¿Otro Pacto por México?

El sexenio de Enrique Peña Nieto empezó con el Pacto por México, firmado entre las principales fuerzas políticas del país, que consensó reformas estructurales en los sectores energético, educativo, telecomunicaciones, laboral y fiscal. Durante los dos sexenios previos, encabezados por el PAN, tanto el PRI como el PRD se habían opuesto radicalmente a las mismas reformas que logró pactar Peña Nieto, denunciándolas como “regresivas”. ¿Qué cambió? El cambio era que el PRI encabezaba el nuevo gobierno, y el PRD se inclinaba instintivamente a favor de la plataforma priista, contra la panista. Así las cosas, había condiciones para acordar ese Pacto.

La escisión en el PRD y la creación de Morena se justificó, programáticamente, en el rechazo al Pacto por México. Esa organización se creó oponiéndose al modelo implícito en el modelo del Pacto. Se formó como partido repudiando.  Ahora que Morena será gobierno, avala el nuevo Tratado de Libre Comercio de América del Norte, o el Acuerdo Bilateral Estados Unidos-México, cualquiera de los dos que quede finalmente.

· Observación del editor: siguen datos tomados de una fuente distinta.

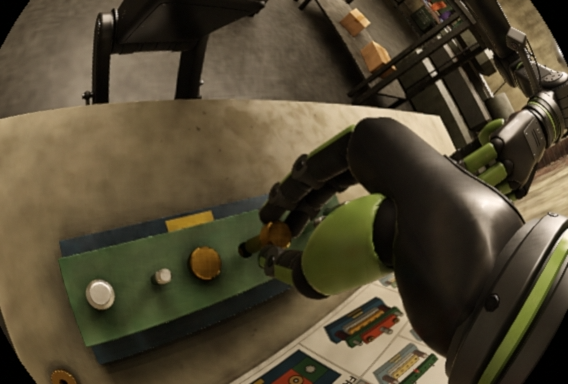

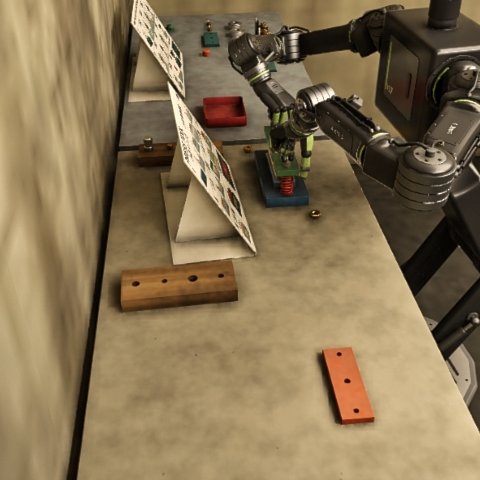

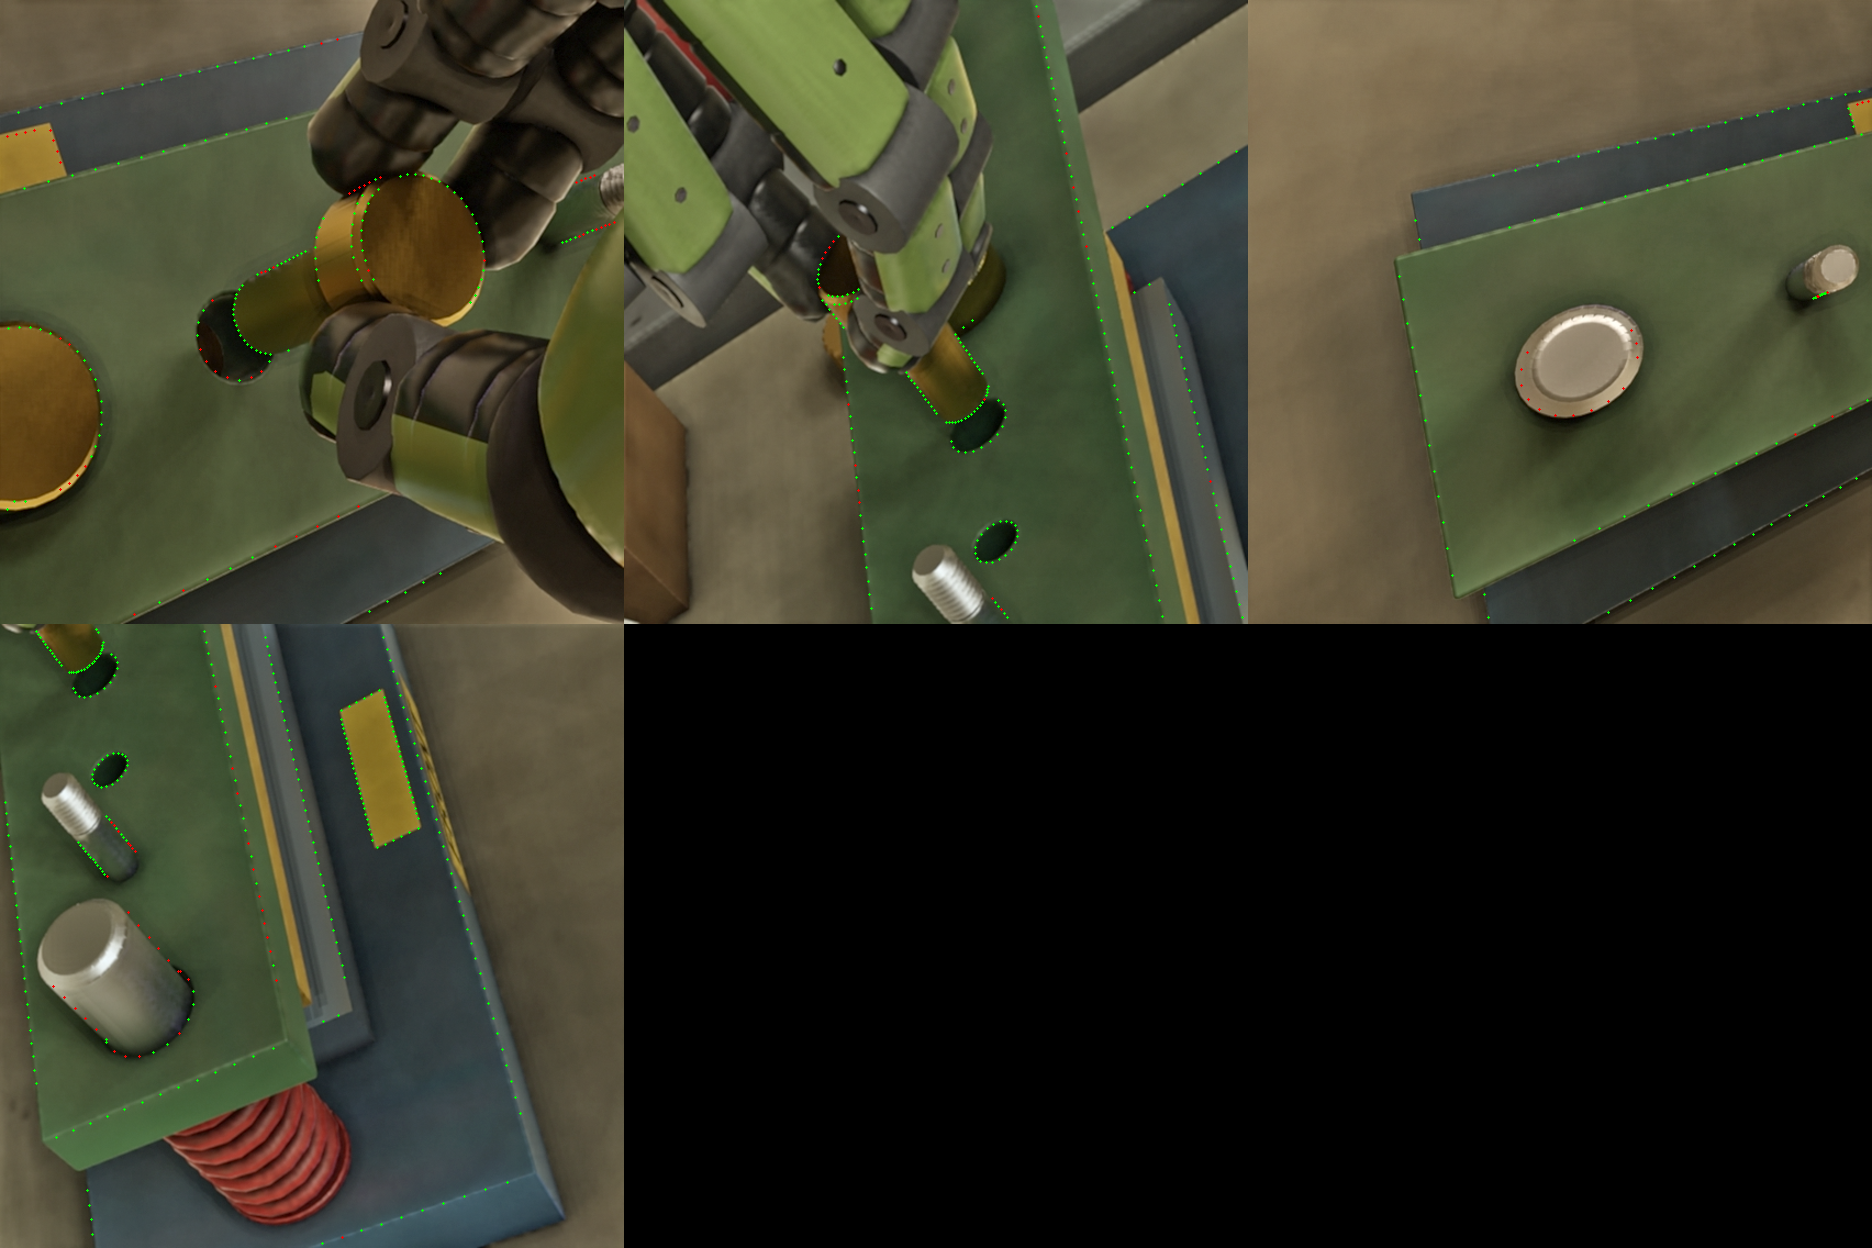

Ambas propuestas plasman los mismos principios del Pacto por México, ahora avalado por quien ganó las elecciones llamando a votar contra ese proyecto.

El nuevo acuerdo entre Estados Unidos y México contiene perlas trumpianas que cuentan, por tanto, con el apoyo del gobierno federal entrante. Lo primero es el aval implícito dado a la Reforma Energética y a la de Telecomunicaciones. Lo fiscal cae por su propio peso, mientras pueden haber algunos cuestionamientos, pero probablemente no cambios de fondo, a las reformas Laboral y Educativa. En este último caso, ya se ha anunciado que, después de todo, la evaluación a docentes es algo que se mantendrá de la actual ley.

Más preocupante es el reconocimiento, por parte de México, de que la seguridad nacional es un argumento legítimo para que Estados Unidos pueda justificar la aplicación de aranceles, tarifas o cuotas a productos de nuestro país. Legitimar el discurso de la seguridad nacional es una reminiscencia de la Guerra Fría y no debería ser aplicable en las circunstancias económicas actuales. Pero se los permitimos.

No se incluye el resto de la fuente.